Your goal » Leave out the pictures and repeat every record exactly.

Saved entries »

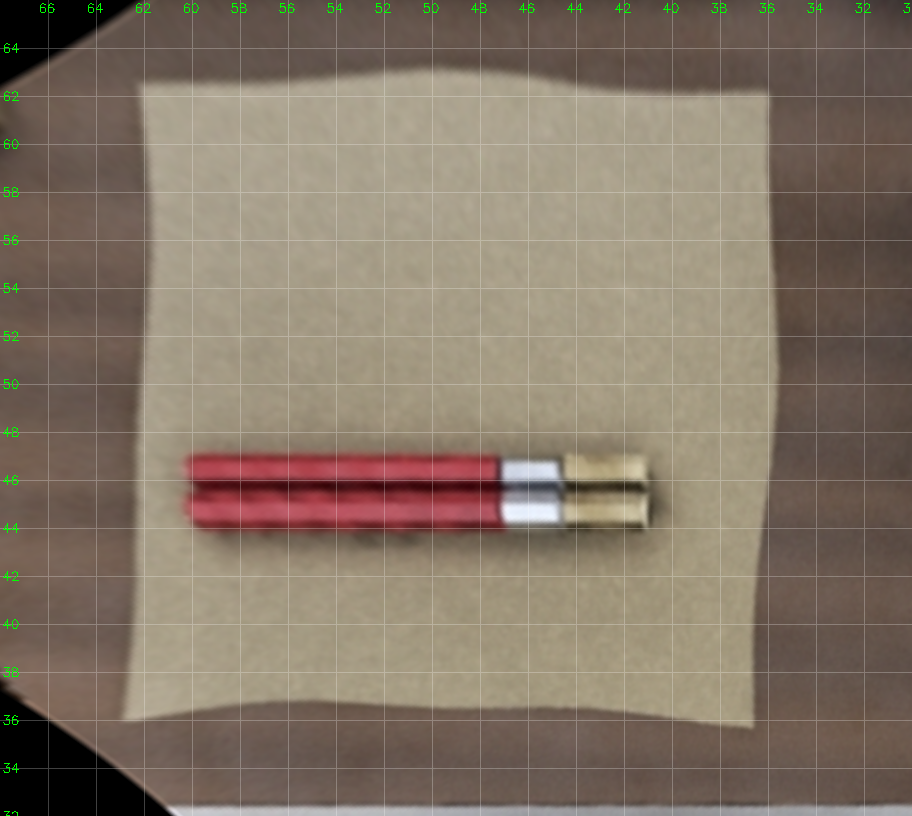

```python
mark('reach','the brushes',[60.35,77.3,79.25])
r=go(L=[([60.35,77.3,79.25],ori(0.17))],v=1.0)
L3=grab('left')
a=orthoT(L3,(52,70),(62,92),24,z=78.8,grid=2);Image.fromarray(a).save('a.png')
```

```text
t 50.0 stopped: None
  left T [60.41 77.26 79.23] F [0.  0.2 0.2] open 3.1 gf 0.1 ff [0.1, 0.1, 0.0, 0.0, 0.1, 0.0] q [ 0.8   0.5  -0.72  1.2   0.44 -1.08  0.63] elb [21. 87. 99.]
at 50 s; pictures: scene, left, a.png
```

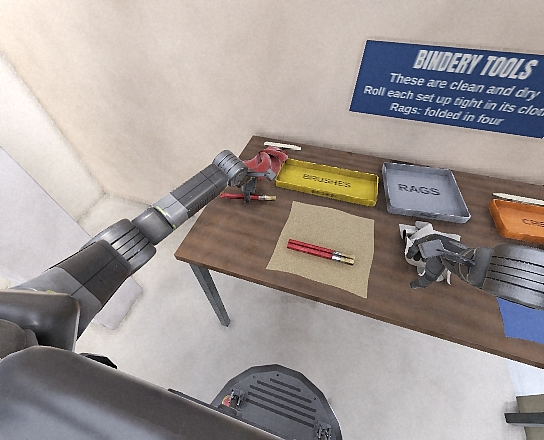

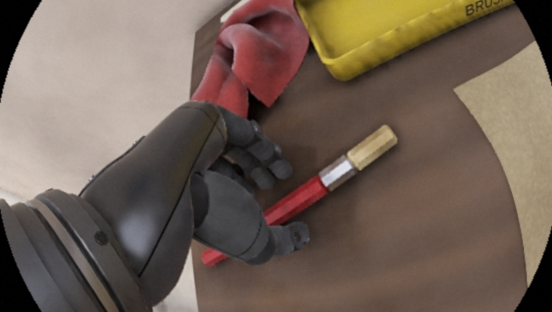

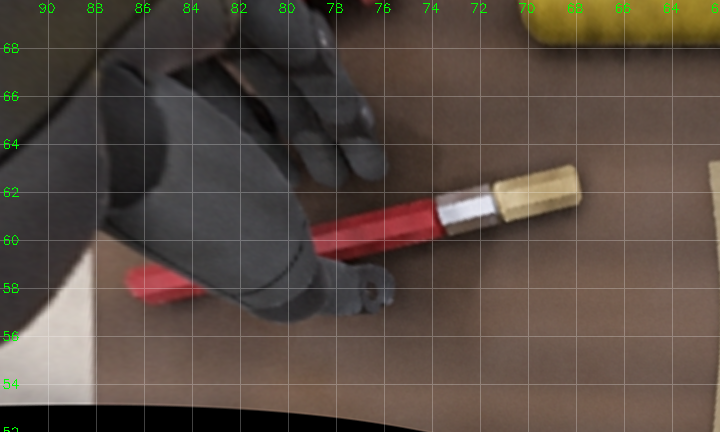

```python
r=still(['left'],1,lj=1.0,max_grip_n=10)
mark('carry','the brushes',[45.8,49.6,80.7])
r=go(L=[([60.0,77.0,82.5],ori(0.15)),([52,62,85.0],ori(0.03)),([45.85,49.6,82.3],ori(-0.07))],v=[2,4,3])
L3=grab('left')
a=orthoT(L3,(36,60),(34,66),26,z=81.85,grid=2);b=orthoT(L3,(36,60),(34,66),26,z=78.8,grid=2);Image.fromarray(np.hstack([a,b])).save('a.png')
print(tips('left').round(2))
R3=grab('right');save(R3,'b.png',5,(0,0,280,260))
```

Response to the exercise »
```python
mark('reach','the brushes',[60.35,77.3,79.25])
r=go(L=[([60.35,77.3,79.25],ori(0.17))],v=1.0)
L3=grab('left')
a=orthoT(L3,(52,70),(62,92),24,z=78.8,grid=2);Image.fromarray(a).save('a.png')
```

```text
t 50.0 stopped: None
  left T [60.41 77.26 79.23] F [0.  0.2 0.2] open 3.1 gf 0.1 ff [0.1, 0.1, 0.0, 0.0, 0.1, 0.0] q [ 0.8   0.5  -0.72  1.2   0.44 -1.08  0.63] elb [21. 87. 99.]
at 50 s; pictures: scene, left, a.png
```




```python
r=still(['left'],1,lj=1.0,max_grip_n=10)
mark('carry','the brushes',[45.8,49.6,80.7])
r=go(L=[([60.0,77.0,82.5],ori(0.15)),([52,62,85.0],ori(0.03)),([45.85,49.6,82.3],ori(-0.07))],v=[2,4,3])
L3=grab('left')
a=orthoT(L3,(36,60),(34,66),26,z=81.85,grid=2);b=orthoT(L3,(36,60),(34,66),26,z=78.8,grid=2);Image.fromarray(np.hstack([a,b])).save('a.png')
print(tips('left').round(2))
R3=grab('right');save(R3,'b.png',5,(0,0,280,260))
```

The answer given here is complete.